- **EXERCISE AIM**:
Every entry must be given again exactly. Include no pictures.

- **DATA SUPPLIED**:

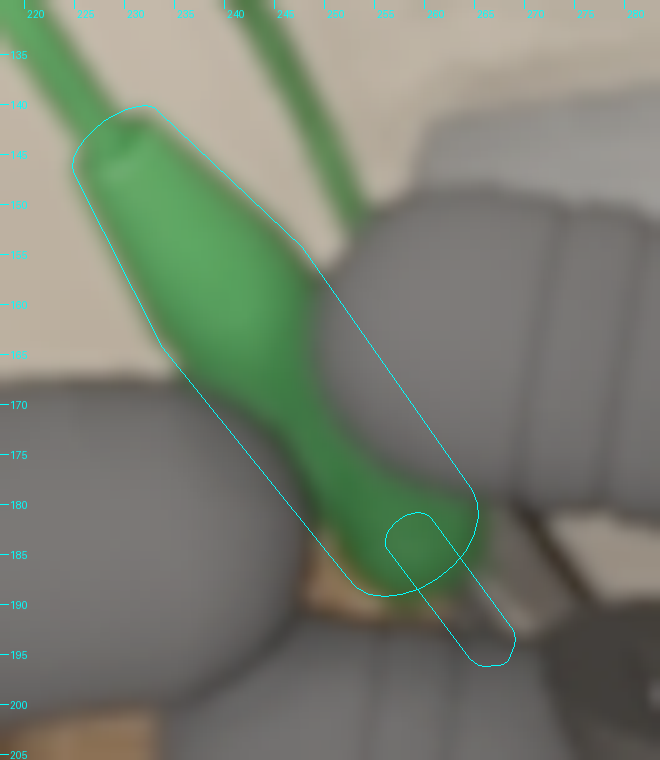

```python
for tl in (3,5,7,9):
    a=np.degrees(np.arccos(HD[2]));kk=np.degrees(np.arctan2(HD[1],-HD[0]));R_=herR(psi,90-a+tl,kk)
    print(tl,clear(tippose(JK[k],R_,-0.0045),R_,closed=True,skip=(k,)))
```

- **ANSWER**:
```python
for tl in (3,5,7,9):
    a=np.degrees(np.arccos(HD[2]));kk=np.degrees(np.arctan2(HD[1],-HD[0]));R_=herR(psi,90-a+tl,kk)
    print(tl,clear(tippose(JK[k],R_,-0.0045),R_,closed=True,skip=(k,)))
```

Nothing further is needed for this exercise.